Augmented reality allows us to enrich reality with virtual elements. Information is superimposed, and 3D objects complete the reality to obtain an augmented version. This technology has applications in many different fields, such as video games, museum visits and industrial processes.
The communication between electric vehicles and charging stations is part of Trialog’s expertise, and we are now trying to apply augmented reality to the field of electric mobility. Thus, we have created a proof of concept to facilitate the use of the charging stations with the assistance of augmented reality: the Augmented Reality for Electric Vehicles (AR4EV) application.
Presentation of the application
In contrast to the gas pump, the charging station is a new essential tool for the use of an electric vehicle. Before a user buys an electric car, he/she may not be familiar with new technologies and may not know how to use a charging station.
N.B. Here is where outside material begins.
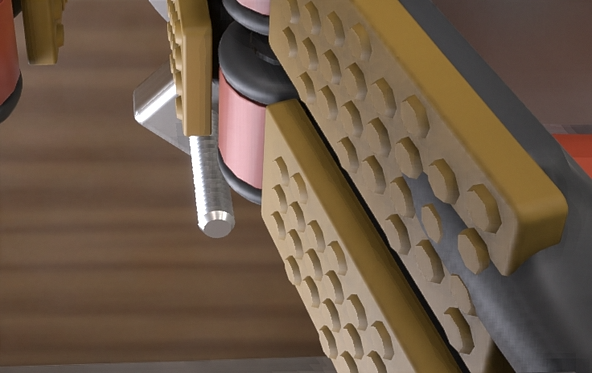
Through our AR4EV application, the user can be guided during his or her use of a charging station. With a few clicks, the application can detect the charging station due to augmented reality and display the guides and information associated with the station. The application is a more interactive user manual and provides support for the user in case of an issue. The AR4EV application can generate a diagnosis of the issues encountered and provides feedback to improve the user experience of the charging station.
Figure 1: State diagram of the application
There are many types of charging stations, which can be complicated to operate. Users can employ our application when they encounter a new charging station for the first time. A user must only aim their smartphone at the charging station and the application will recognise it and display the guides and types of cables that can be used.
Figure 2: First use case – charging the car
When a user encounters issues with a station, they do not always know what the error codes mean or who to contact for help. Through our application, the user can indicate the brand of the station and the error code on the screen. Possible solutions will then be displayed and contact with a technician will be proposed if the error is not listed.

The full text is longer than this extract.